Si l’on créait un eucaryote selon le modèle « Inside-Out » (5), on aurait seulement besoin d’une archée hôte avec la capacité de faire des protrusions dans sa membrane et d’un groupe d’alphaprotéobactéries autour de l’archée. Ces protrusions viendraient ensuite entourer et engouffrer ces bactéries, qui deviendraient par la suite une composante intégrale de la cellule. Ce processus formerait de cette manière les compartiments et membrane internes qu’ont les eucaryotes, ainsi que le noyau. L’isolation et la culture d’une archée d'Asgård, avec imagerie cellulaire montrant la présence de ces protrusions, soutiennent la plausibilité de cette hypothèse (6). Cependant, la composition des membranes des archées est très différente de celle des eucaryotes, elle-même plus proche de celle des bactéries. Donc, comment la membrane a-t-elle changé de composition ? Et, pourquoi ? A ce jour, nous n’avons pas de réponses à ces questions.

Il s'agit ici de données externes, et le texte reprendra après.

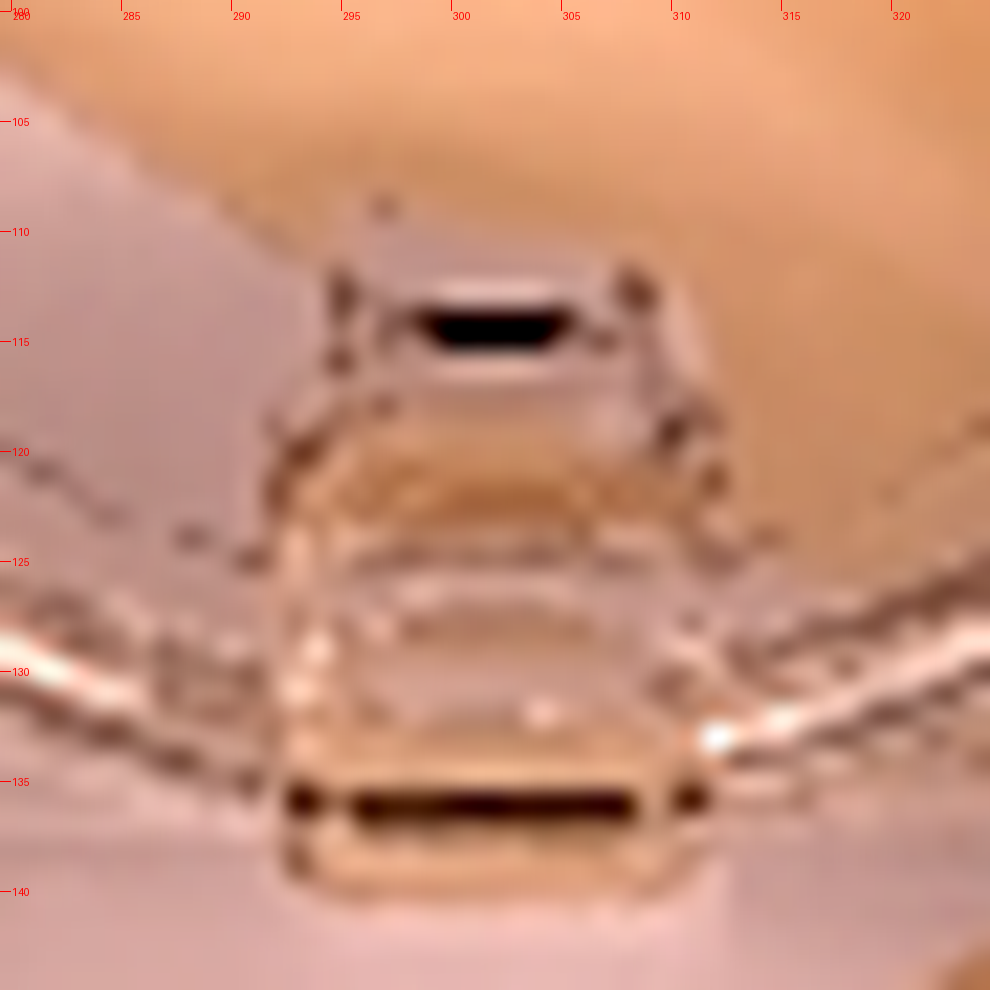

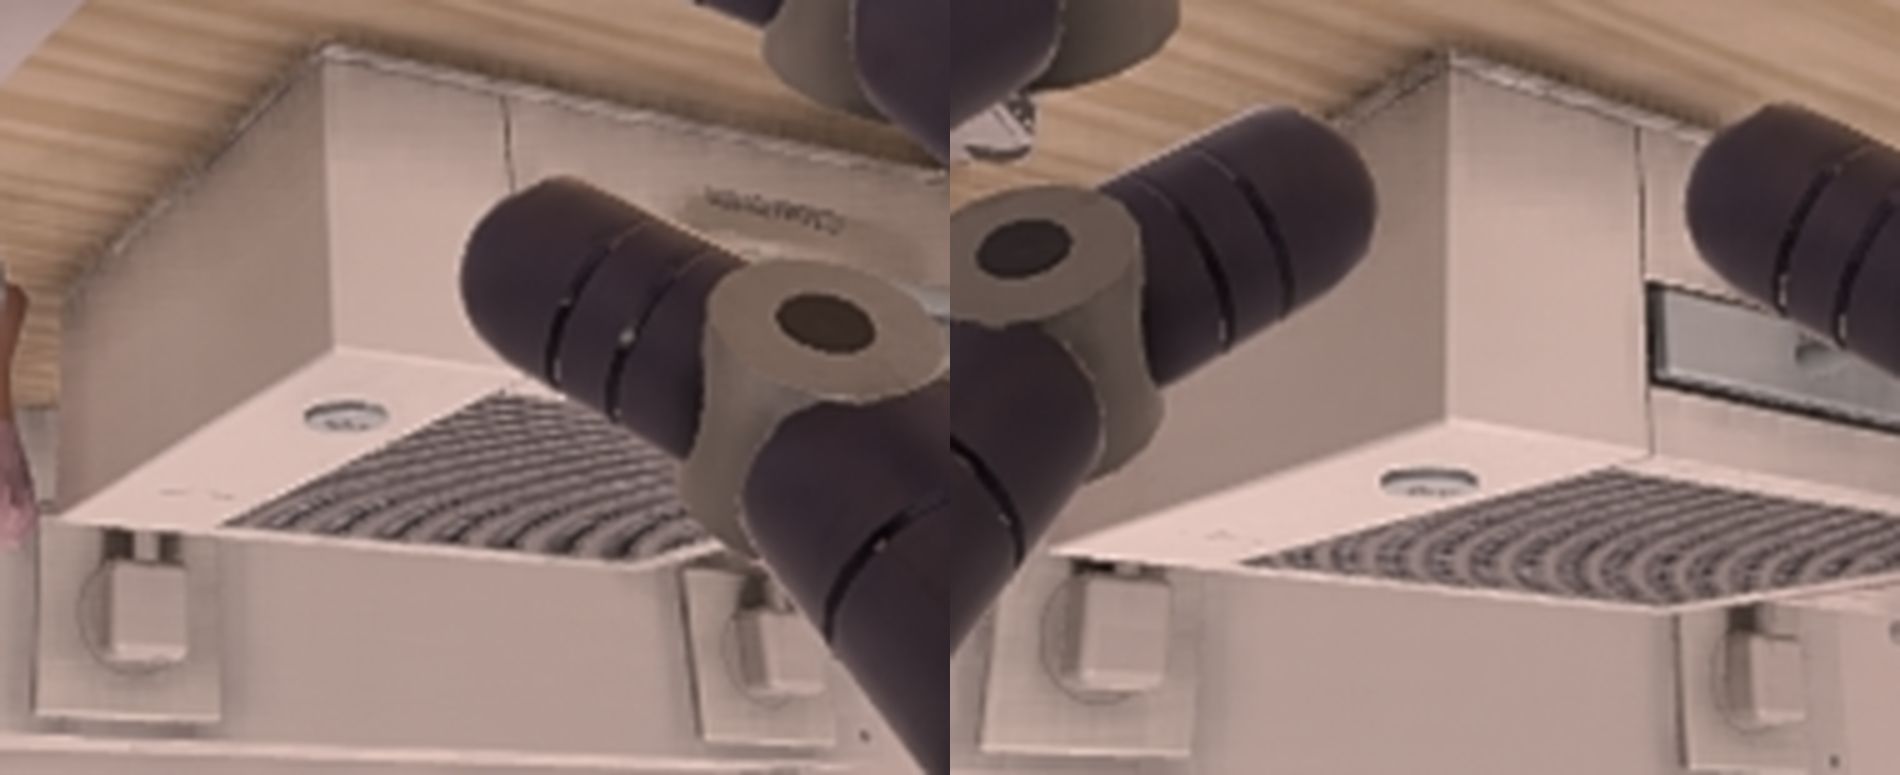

D’autre part, si l’on créait un eucaryote selon le modèle de syntrophie (7), nous aurions un scénario très différent. On aurait besoin de trois éléments : une archée d'Asgård, d’une alphaprotéobactérie oxydant le sulfure, et d’une deltaprotéobactérie réduisant le sulfate. Dans ce scénario, l’interaction de ces trois micro-organismes serait maintenue grâce à leurs capacités métaboliques. L’archée produirait de l’hydrogène nécessaire à la réduction du sulfate par la deltaprotéobactérie, entraînant la production de sulfure ensuite utilisé par l’alphaprotéobactérie pour l’oxyder en sulfate, afin de boucler la boucle. Dans ce modèle plus complexe, la deltaprotéobactérie engloutirait d’abord l’archée, qui deviendrait le noyau de la cellule, et puis l’alphaprotéobactérie. L’isolation en laboratoire d’une archée d'Asgård ayant une interaction symbiotique avec une deltaprotéobactérie soutient l’hypothèse de syntrophie (8). De plus, dans ce modèle, la composition de la membrane n’aurait pas à changer puisque la membrane externe serait celle de la deltaprotéobactérie, qui est plus similaire à celle des eucaryotes (9). Néanmoins, si deux événements endosymbiotiques s’étaient déroulés, pourquoi n’avons-t-on pas trouvé des cellules « eucaryotes » sans mitochondrie ou organite dérivé de mitochondrie ? En outre, les chercheurs ont trouvé des gènes dans les génomes eucaryotes d’origine deltaprotéobactérienne, mais aussi d’autres types de bactéries. Donc, y avait-il d’autres bactéries associées à ce processus ?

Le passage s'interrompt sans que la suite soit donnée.